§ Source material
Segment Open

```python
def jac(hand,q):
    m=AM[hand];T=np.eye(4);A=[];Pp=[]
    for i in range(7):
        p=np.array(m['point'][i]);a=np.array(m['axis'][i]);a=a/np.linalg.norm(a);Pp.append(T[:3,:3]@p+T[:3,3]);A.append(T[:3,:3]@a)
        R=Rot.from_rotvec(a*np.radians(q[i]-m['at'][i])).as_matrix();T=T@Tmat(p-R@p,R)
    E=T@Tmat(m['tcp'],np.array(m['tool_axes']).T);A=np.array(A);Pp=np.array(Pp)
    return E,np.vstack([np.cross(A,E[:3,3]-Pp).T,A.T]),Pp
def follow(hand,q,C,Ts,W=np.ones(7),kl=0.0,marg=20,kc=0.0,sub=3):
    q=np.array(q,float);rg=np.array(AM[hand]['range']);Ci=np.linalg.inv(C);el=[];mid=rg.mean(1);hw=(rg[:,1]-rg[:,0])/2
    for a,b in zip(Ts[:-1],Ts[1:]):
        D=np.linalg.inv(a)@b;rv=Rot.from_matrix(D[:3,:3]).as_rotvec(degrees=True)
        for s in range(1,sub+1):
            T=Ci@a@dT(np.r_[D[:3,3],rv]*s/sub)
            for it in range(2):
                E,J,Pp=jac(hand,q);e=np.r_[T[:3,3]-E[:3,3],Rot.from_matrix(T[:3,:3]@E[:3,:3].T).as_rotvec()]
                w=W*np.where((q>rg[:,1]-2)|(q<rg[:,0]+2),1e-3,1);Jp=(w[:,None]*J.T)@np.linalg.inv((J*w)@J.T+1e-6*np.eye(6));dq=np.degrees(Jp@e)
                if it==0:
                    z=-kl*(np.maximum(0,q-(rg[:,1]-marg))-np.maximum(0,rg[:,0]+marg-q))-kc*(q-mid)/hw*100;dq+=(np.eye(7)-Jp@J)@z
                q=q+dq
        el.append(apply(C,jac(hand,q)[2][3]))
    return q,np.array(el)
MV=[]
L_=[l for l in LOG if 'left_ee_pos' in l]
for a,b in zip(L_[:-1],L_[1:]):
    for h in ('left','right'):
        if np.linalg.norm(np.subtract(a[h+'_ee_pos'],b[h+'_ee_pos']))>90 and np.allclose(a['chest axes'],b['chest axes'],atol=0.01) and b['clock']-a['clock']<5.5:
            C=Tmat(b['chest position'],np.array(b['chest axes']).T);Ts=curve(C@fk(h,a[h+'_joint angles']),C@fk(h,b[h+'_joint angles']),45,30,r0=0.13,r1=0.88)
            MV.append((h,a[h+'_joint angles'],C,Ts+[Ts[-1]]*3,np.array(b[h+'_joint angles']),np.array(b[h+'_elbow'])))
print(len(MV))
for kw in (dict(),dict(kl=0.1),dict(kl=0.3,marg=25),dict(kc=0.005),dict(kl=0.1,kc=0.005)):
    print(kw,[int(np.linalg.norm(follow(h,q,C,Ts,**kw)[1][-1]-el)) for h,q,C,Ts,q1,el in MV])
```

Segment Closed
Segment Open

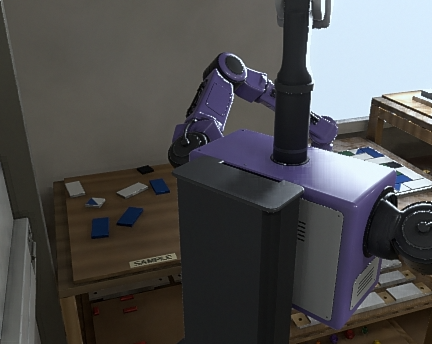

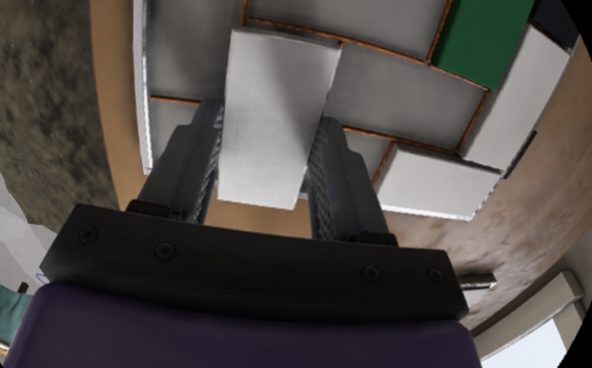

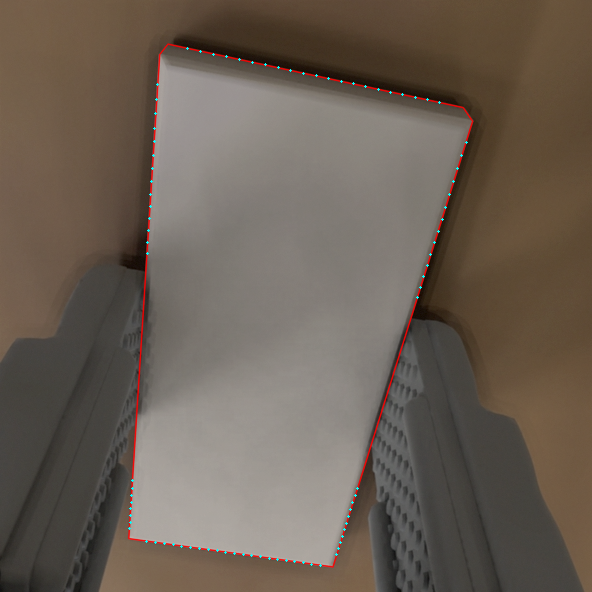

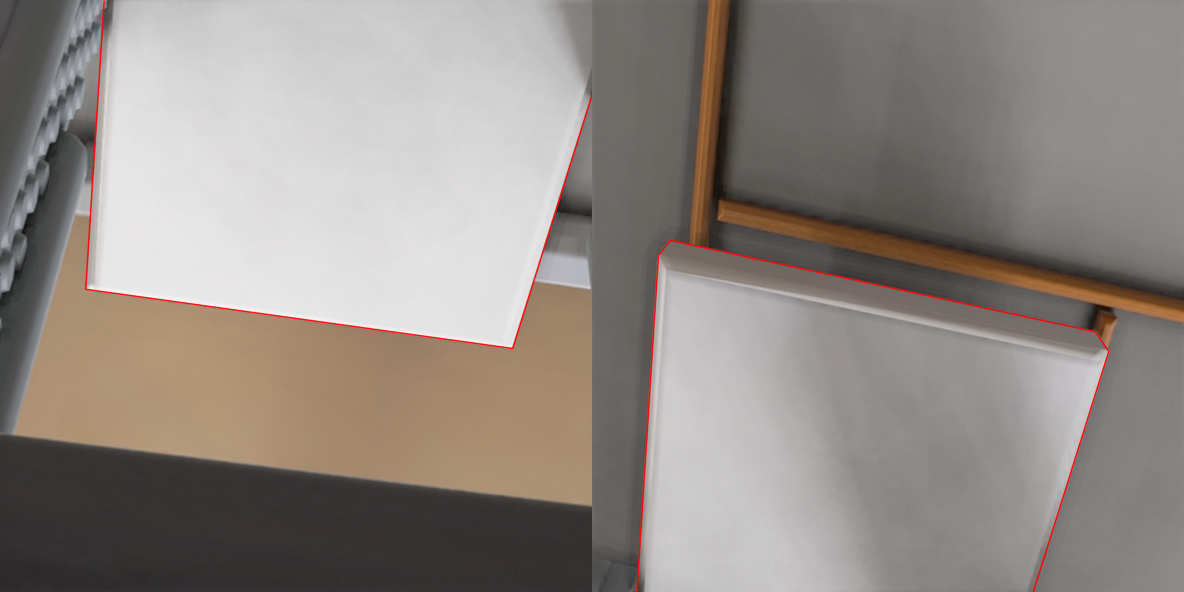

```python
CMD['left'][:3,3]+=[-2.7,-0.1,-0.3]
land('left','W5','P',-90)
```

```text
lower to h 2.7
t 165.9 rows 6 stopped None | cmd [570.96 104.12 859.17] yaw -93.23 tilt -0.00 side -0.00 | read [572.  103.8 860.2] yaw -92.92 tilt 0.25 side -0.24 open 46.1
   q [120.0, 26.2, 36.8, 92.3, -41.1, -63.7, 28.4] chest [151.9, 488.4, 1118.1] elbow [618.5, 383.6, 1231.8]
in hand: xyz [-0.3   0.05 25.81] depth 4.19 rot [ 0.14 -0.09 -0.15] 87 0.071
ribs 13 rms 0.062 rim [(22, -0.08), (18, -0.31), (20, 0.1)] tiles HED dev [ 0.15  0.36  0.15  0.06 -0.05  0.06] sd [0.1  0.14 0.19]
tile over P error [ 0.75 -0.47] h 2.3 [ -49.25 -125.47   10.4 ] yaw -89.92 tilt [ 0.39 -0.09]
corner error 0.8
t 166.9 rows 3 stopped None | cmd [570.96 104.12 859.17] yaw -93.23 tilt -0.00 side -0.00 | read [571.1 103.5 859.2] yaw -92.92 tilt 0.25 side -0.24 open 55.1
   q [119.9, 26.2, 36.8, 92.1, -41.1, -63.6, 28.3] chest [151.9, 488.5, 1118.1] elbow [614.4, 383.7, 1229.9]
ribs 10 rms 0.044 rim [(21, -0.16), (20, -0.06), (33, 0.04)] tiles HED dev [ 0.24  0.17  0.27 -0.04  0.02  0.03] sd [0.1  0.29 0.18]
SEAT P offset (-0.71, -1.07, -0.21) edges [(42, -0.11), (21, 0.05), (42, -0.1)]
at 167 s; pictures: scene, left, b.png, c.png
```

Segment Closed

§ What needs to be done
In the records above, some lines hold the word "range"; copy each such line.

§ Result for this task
    for i in range(7):
    q=np.array(q,float);rg=np.array(AM[hand]['range']);Ci=np.linalg.inv(C);el=[];mid=rg.mean(1);hw=(rg[:,1]-rg[:,0])/2
        for s in range(1,sub+1):
            for it in range(2):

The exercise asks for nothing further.